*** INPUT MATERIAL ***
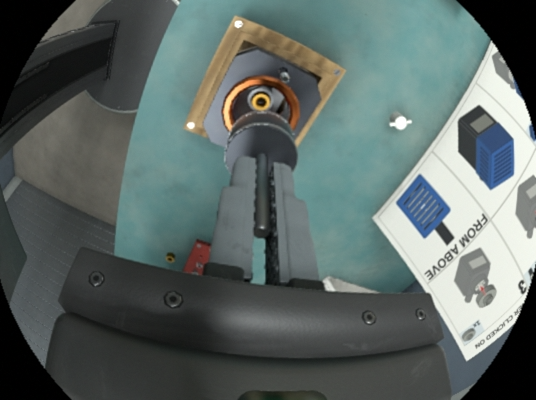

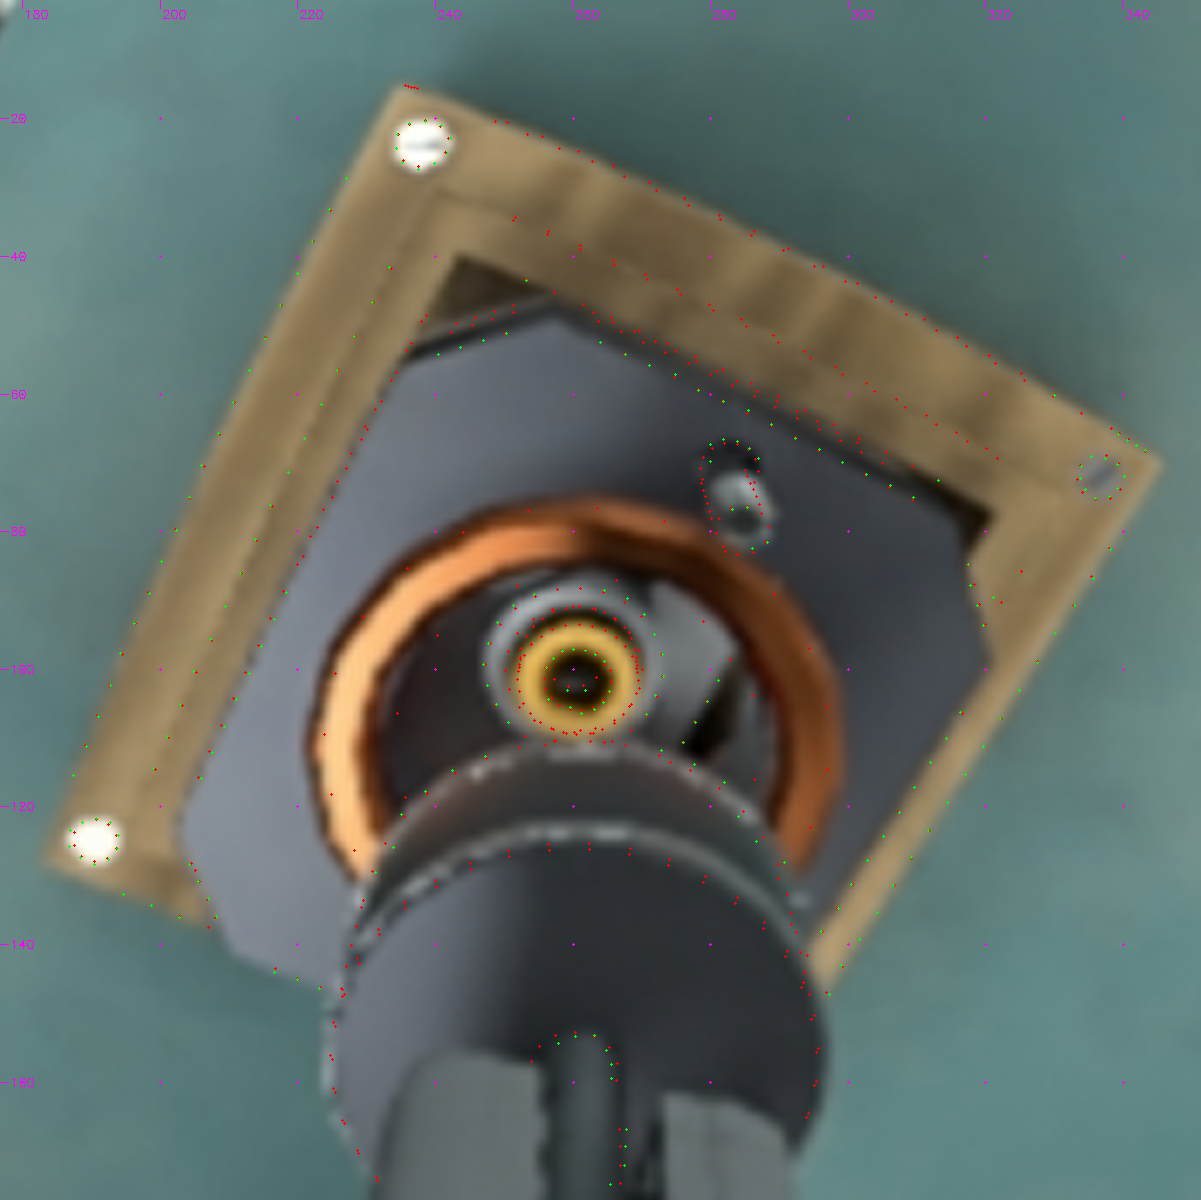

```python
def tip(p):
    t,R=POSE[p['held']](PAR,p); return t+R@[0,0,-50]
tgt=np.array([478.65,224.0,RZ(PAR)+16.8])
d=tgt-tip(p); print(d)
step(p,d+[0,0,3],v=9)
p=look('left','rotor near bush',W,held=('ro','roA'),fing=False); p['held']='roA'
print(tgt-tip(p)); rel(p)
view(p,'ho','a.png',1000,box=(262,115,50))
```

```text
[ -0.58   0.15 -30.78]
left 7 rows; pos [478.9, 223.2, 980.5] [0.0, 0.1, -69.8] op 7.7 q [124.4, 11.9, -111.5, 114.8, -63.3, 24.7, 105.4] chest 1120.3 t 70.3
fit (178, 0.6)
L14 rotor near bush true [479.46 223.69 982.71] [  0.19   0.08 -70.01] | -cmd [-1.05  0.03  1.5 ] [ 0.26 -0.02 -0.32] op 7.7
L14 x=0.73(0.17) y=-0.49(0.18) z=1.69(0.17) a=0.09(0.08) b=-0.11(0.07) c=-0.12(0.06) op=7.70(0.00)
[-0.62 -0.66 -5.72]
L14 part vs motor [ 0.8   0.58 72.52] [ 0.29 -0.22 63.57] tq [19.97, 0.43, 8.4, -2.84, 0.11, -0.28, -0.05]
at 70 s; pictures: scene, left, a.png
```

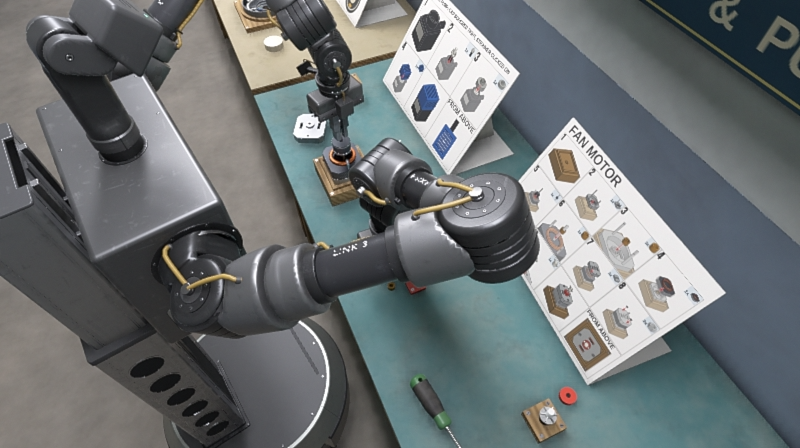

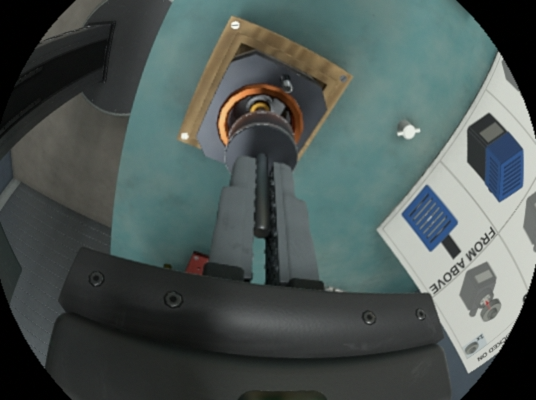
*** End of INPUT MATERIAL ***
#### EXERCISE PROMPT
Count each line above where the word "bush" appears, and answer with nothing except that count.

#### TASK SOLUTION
2